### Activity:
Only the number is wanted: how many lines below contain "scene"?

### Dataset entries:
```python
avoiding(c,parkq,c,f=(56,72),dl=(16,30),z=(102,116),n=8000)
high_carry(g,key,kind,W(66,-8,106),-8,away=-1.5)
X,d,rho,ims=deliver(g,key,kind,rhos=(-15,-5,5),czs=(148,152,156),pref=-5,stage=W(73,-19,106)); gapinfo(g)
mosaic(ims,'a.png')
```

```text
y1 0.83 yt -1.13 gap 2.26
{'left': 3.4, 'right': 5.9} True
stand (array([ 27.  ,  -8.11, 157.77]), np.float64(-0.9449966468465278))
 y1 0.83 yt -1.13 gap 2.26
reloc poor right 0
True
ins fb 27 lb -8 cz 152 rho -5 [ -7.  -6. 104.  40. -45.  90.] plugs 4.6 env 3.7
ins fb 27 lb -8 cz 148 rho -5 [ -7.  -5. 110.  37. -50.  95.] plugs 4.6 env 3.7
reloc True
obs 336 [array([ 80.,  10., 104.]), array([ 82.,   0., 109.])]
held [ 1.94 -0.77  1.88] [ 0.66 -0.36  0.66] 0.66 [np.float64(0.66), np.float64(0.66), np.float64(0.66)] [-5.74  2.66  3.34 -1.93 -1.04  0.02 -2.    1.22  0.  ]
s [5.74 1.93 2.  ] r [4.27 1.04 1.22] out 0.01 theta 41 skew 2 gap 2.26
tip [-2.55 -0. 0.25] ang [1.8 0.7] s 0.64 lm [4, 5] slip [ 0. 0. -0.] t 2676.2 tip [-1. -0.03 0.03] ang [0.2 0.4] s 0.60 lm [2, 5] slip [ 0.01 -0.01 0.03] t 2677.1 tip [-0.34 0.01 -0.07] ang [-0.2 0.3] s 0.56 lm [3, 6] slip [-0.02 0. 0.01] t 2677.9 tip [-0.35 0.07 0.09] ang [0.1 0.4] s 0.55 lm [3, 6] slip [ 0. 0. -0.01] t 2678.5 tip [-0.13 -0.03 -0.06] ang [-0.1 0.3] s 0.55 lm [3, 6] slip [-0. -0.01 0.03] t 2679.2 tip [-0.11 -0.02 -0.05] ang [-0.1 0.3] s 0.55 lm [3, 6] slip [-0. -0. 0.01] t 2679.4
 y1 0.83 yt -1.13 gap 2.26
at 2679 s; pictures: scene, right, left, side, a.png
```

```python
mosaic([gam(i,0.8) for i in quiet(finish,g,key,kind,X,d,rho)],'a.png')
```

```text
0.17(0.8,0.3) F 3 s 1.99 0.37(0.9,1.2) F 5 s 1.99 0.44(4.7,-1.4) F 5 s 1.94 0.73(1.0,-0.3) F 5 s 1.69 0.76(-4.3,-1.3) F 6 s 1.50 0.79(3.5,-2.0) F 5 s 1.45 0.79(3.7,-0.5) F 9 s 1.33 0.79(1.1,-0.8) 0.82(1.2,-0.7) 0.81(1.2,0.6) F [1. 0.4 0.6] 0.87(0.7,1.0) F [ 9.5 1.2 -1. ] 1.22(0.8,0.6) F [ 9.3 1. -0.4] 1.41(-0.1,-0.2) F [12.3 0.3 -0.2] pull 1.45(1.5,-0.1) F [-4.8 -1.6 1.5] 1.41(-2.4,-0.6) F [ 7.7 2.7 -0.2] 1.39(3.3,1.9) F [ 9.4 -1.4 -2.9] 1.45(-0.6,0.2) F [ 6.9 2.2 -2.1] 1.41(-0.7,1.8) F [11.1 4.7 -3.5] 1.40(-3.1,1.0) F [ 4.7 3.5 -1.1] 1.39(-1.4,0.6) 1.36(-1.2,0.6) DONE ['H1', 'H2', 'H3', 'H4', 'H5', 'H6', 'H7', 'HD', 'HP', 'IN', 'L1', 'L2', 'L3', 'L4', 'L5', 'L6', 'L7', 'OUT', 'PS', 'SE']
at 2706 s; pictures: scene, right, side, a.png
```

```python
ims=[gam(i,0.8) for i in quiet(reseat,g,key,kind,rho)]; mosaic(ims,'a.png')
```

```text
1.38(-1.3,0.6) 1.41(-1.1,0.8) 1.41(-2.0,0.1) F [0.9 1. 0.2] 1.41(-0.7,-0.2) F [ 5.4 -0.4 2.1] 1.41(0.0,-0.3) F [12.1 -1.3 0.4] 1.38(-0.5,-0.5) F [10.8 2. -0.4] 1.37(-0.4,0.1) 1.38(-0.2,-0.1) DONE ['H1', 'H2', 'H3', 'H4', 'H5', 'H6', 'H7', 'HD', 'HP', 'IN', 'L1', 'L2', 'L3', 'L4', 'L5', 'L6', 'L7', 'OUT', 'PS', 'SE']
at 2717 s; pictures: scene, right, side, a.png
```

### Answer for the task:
3